JAKARTA, JANUARY-OCTOBER 1952
Three flowers, three young and beautiful women, transformed Jakarta into a garden of delight. Ningsih was a red rose of arresting beauty who made every man’s heart beat faster; Rukmini, a purple orchid whose color never faded with the passing of the seasons; and Surti Anandari, a white jasmine who left her lingering fragrance wherever she went. Men who fell in love with her could almost not function when she was not in their sight.
These three young women were members of the freshman class in the Faculty of Letters and Philosophy at the University of Indonesia in Jakarta. Risjaf, Tjai, and I, being junior classmen, felt ourselves to be much more knowledgeable and superior, and we liked to tease them.

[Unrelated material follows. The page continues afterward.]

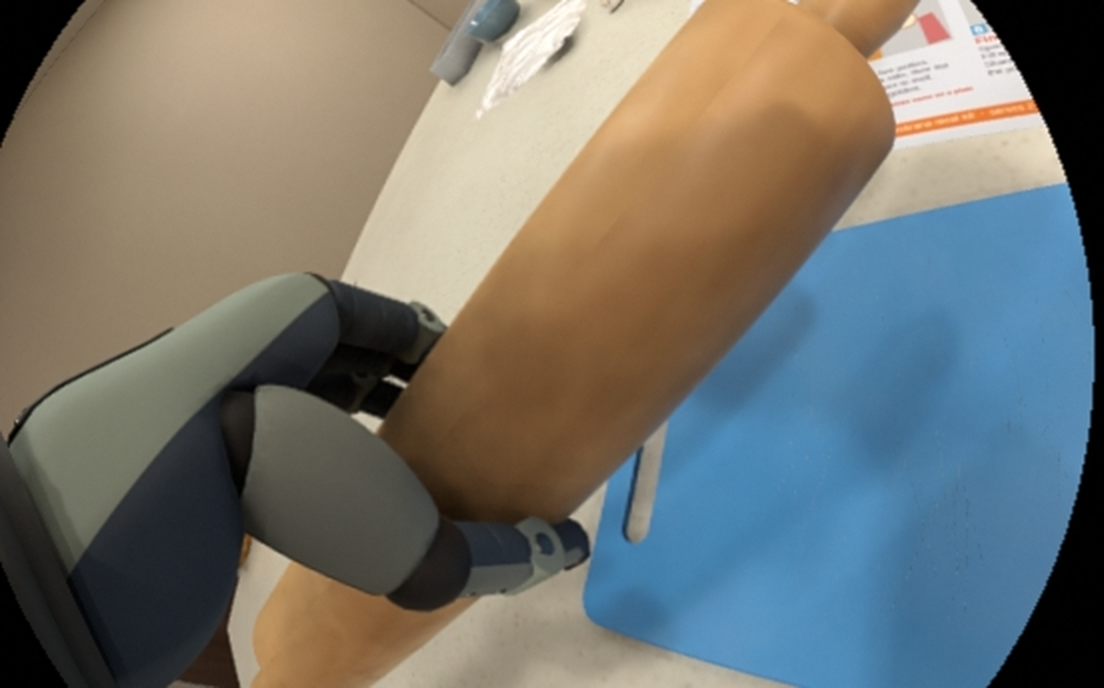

The three women rented rooms at a boarding house on Jalan Cik di Tiro. My friends and I lived, as we had for the past three years, in a boarding house for men on Jalan Solo just a few hundred meters away. Across the street from our lodgings was the home of a Mr. Bustami who rented out his paviliun—a semi-detached annex of his home—to Mas Nugroho and Mas Hananto, older friends of ours who had recently begun to work at the Nusantara News office.

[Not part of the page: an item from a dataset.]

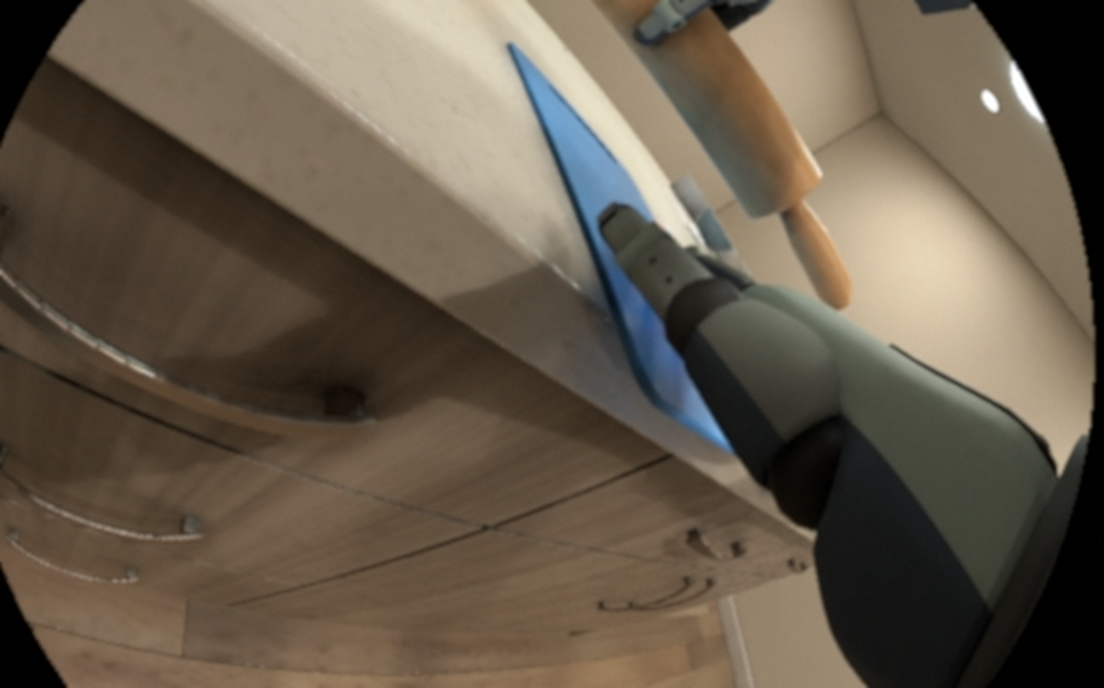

For Tjai, Risjaf, and me, the paviliun across the road became our place of recreation. Compared to our own small rooms, the paviliun was quite spacious, with a separate living room, where we could lounge about or play chess on the comfortable but louse-infested sofa. Mas Nugroho and Mas Hananto, who seemed much more mature than the three of us, frequently lent us their books—anything from anthologies of European poetry to titillating titles with pictures of men and women engaged in a myriad variety of sexual acts. Risjaf’s eyes would open widely in surprise when he flipped through the pages of these books, as if incapable of believing that that women could wrap their bodies in such positions. Mas Nug even made it a point to lend such books to Risjaf, because he got such a kick from seeing this younger and more naïve man’s reactions. Although Risjaf was the best-looking man among us, when it came to women, he was the most inexperienced.